Cancer metastases descend from proliferative circulating tumor cells (CTCs) which disseminate from the primary tumor via blood and lymph vessels. In the last two decades, CTC analysis from blood samples was established for diagnostic and prognostic purposes and therapy monitoring in the course of liquid biopsy. Nonetheless the small number of CTCs compared to billions of blood cells in a patient sample requires sensitive methods to obtain reproducible tumor cell recovery rates.

Against this background, the Fraunhofer Institute for Microengineering and Microsystems has recognized the unmet need of standardized CTC isolation and developed automated microfluidic platforms to enrich, detect and isolate single tumor cells from 7.5 mL whole blood. The aim of this thesis was to realize single cell isolation by means of automated immunomagnetic bead enrichment and antibody-based fluorescence detection in a chip-based microfluidic system and the molecular biological characterization of these cells to assay tumor features from liquid biopsy.

Therefore, this work compares manual and automated immunomagnetic enrichment in terms of cell recovery in dependency of cell line and input number, bead characteristics, biofunctionaliza-tion protocol and blood cell contamination focusing on head and neck squamous cell carcinoma (HNSCC) and metastatic breast cancer. In a prototype enrichment device (IsoMAG), we established an isolation protocol with EpCAM-targeting 1 µm magnetic beads for automated enrichment tested on different epithelial cancer cell lines. White blood cell contamination, usually hampering further downstream analysis of enriched tumor cells, was measured by FACS and minimized to about 1200 cells starting from 7.5 mL blood.
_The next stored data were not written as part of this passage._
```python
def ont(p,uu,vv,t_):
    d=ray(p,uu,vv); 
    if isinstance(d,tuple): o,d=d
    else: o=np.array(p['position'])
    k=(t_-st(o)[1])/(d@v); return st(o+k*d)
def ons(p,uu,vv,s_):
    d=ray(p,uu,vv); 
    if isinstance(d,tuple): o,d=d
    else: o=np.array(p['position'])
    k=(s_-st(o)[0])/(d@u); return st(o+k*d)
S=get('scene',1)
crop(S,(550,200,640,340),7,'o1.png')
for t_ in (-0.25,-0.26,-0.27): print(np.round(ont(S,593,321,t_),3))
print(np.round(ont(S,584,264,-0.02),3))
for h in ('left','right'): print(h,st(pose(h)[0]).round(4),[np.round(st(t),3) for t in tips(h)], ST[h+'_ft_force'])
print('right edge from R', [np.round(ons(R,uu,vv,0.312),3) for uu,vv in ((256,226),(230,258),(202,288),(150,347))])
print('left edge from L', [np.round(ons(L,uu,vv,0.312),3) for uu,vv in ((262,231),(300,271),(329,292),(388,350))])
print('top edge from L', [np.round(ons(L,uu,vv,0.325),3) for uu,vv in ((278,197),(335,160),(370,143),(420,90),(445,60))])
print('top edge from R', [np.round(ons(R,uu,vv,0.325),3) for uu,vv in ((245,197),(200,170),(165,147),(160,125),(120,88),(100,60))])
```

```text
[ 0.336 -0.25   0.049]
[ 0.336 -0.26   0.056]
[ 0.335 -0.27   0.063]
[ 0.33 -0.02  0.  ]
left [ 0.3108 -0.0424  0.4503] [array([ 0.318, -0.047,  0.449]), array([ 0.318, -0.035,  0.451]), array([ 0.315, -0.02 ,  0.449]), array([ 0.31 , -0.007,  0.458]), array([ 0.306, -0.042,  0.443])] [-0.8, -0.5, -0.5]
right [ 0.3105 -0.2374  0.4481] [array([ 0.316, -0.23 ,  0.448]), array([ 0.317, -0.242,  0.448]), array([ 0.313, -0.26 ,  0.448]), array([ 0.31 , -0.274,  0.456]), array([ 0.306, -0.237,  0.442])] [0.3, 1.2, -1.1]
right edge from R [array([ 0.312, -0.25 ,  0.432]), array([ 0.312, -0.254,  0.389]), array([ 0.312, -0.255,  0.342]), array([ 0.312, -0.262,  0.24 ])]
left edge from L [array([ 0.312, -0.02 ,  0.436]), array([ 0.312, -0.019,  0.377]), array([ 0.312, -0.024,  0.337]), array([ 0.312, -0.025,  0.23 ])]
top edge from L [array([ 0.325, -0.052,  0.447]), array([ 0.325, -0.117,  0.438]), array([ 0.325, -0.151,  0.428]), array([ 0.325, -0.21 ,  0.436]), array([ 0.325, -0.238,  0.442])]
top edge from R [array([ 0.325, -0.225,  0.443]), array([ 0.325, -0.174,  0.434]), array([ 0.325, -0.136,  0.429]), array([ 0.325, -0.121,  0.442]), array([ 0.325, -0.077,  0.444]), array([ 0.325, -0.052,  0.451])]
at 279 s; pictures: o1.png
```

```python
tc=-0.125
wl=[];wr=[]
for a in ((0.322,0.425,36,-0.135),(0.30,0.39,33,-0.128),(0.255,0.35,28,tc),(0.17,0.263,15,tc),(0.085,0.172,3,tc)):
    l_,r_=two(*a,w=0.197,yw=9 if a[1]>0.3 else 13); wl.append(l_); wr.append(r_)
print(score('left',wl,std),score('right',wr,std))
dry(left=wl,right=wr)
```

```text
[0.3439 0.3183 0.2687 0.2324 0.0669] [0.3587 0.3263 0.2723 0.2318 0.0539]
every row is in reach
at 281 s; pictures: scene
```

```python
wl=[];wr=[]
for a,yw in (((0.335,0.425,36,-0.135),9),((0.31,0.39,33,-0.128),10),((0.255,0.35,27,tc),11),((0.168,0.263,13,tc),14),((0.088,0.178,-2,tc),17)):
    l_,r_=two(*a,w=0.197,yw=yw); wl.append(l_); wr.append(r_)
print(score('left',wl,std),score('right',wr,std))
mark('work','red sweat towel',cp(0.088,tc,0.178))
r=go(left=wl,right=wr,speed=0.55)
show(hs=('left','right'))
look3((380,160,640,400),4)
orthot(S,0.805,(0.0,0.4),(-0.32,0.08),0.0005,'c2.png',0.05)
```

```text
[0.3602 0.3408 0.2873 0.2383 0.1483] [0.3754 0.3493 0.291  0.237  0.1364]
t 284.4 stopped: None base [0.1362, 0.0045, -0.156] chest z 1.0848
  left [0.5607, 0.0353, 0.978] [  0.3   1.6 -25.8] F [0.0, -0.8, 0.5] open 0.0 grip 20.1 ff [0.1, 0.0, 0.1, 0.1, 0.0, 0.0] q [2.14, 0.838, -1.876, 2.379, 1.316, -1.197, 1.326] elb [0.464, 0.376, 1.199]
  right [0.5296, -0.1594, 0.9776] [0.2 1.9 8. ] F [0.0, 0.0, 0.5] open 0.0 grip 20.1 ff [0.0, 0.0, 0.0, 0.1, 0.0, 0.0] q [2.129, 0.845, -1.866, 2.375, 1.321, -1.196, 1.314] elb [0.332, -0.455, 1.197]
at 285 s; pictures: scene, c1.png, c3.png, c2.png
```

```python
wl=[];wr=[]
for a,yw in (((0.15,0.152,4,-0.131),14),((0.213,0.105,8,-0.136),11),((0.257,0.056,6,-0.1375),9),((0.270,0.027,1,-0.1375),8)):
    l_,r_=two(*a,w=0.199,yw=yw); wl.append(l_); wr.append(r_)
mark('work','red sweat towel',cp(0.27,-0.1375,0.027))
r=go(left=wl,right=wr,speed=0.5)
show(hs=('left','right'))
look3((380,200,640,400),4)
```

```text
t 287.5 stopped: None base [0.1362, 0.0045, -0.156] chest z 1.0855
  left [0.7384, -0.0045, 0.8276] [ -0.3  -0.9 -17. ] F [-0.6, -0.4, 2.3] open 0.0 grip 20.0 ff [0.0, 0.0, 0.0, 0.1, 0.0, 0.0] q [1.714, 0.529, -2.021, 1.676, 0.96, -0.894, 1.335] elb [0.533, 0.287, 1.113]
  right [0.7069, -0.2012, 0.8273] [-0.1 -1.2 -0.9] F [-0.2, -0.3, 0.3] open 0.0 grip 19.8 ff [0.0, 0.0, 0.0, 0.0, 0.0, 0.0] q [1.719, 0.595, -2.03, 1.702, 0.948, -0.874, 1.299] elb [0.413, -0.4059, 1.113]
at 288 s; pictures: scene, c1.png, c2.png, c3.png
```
In the microfluidic benchtop platform CTCelect, we characterized each process step with two different carcinoma cell lines (MCF-7, SCL-1) demon-strating up to 87 Percent enrichment, 73 percent optical detection and dispensing efficiency. 40 to 56.7 percent of cells were recovered after complete isolation from 7.5 mL untreated whole blood. We highlighted the bottlenecks of microfluidic cell isolation in dependency of bead-binding on the cell surface and implemented a gating function for the cytometer subunit to selectively dispense cells instead of autofluorescent objects. In doing so, CTCelect enabled automated dispensing of single circulating tumor cells from HNSCC patient samples, qPCR-based confirmation of tumor-related biomarkers with a simplified one-step protocol and immunostaining using a panel of tumor markers. Addition-ally, the platform was compared to commercial CTC isolation technologies to highlight advantages and limitations of CTCelect.

In conclusion, the achieved findings substantially contribute to the establishment of the platform technology in the applied research field of liquid biopsy.